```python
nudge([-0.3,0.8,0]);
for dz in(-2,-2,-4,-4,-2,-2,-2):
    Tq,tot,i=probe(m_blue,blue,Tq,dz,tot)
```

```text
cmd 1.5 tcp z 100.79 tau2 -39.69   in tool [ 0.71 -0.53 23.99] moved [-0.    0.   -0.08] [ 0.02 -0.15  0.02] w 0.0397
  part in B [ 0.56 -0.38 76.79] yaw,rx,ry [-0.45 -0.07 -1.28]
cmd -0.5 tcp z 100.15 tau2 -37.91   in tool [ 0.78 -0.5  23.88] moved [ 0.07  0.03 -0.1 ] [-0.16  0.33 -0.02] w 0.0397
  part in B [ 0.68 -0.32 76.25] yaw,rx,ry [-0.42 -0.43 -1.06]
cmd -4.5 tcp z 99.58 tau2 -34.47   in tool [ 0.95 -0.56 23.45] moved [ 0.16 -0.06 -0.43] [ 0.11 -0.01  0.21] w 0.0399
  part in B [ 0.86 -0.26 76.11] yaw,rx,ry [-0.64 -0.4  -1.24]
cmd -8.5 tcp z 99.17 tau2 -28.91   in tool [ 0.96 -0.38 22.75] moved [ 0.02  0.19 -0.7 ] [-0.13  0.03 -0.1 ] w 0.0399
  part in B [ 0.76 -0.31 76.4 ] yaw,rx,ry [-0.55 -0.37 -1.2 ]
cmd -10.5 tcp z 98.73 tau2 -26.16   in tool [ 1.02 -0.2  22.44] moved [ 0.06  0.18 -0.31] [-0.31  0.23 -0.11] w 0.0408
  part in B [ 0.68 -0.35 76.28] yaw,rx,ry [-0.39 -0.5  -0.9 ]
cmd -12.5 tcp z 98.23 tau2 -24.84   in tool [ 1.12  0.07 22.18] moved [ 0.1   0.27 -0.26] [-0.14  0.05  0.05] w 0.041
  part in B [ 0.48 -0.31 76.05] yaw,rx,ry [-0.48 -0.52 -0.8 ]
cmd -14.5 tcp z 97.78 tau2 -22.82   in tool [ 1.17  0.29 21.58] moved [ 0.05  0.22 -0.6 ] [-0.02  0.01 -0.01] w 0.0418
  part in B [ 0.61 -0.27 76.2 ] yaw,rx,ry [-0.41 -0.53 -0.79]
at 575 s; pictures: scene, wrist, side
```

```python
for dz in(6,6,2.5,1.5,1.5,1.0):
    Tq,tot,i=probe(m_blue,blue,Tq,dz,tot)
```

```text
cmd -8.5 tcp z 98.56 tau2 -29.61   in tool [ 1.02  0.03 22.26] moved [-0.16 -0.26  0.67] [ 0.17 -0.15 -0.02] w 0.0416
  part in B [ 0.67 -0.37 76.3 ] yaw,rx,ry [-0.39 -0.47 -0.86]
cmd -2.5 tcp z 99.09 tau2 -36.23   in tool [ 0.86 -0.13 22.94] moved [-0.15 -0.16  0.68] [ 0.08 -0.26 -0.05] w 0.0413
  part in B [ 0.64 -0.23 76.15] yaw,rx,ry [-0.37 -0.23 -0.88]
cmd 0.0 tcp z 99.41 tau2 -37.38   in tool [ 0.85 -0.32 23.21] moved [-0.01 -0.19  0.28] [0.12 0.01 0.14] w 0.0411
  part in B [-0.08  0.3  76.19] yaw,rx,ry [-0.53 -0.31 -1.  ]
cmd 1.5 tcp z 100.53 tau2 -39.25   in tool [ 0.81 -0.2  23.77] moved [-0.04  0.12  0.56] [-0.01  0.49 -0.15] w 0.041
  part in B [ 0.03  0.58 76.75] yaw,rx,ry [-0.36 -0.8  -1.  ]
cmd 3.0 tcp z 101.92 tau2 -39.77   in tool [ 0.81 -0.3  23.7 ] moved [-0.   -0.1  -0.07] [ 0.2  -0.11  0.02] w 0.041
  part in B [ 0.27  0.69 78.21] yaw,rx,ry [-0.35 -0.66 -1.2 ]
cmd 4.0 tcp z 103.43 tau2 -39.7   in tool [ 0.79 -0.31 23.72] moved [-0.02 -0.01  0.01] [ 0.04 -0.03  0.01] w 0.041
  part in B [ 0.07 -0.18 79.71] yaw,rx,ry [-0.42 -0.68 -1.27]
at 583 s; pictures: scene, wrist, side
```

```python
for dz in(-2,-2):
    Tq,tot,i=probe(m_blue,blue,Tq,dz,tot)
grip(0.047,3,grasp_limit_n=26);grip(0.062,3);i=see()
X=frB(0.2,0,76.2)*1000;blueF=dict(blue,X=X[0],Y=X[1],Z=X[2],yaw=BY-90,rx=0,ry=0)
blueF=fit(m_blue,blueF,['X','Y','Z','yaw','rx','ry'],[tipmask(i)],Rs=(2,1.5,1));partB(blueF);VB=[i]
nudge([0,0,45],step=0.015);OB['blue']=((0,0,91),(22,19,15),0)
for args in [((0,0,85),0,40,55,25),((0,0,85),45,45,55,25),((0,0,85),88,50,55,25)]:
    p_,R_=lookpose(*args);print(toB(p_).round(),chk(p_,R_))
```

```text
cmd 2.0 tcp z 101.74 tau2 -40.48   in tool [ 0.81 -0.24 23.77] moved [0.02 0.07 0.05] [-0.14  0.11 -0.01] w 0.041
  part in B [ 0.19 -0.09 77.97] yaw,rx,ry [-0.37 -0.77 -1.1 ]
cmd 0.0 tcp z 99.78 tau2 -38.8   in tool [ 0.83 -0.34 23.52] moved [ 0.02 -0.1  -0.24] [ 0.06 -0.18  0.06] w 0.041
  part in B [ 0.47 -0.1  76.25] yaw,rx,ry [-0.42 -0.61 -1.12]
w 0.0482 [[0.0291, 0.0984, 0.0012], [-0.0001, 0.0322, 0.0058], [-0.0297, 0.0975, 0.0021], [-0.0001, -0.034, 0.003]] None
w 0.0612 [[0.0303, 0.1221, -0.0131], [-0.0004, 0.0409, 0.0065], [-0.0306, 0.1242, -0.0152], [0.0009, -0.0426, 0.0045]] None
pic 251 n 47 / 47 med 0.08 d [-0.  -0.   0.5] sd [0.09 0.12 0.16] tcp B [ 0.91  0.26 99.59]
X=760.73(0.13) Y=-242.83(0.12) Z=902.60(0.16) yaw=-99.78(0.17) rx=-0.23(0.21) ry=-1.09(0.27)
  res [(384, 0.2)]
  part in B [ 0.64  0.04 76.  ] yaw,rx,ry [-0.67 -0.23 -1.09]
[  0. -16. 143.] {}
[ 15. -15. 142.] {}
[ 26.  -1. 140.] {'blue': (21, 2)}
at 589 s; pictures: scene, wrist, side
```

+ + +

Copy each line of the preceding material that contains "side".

at 575 s; pictures: scene, wrist, side
at 583 s; pictures: scene, wrist, side
at 589 s; pictures: scene, wrist, side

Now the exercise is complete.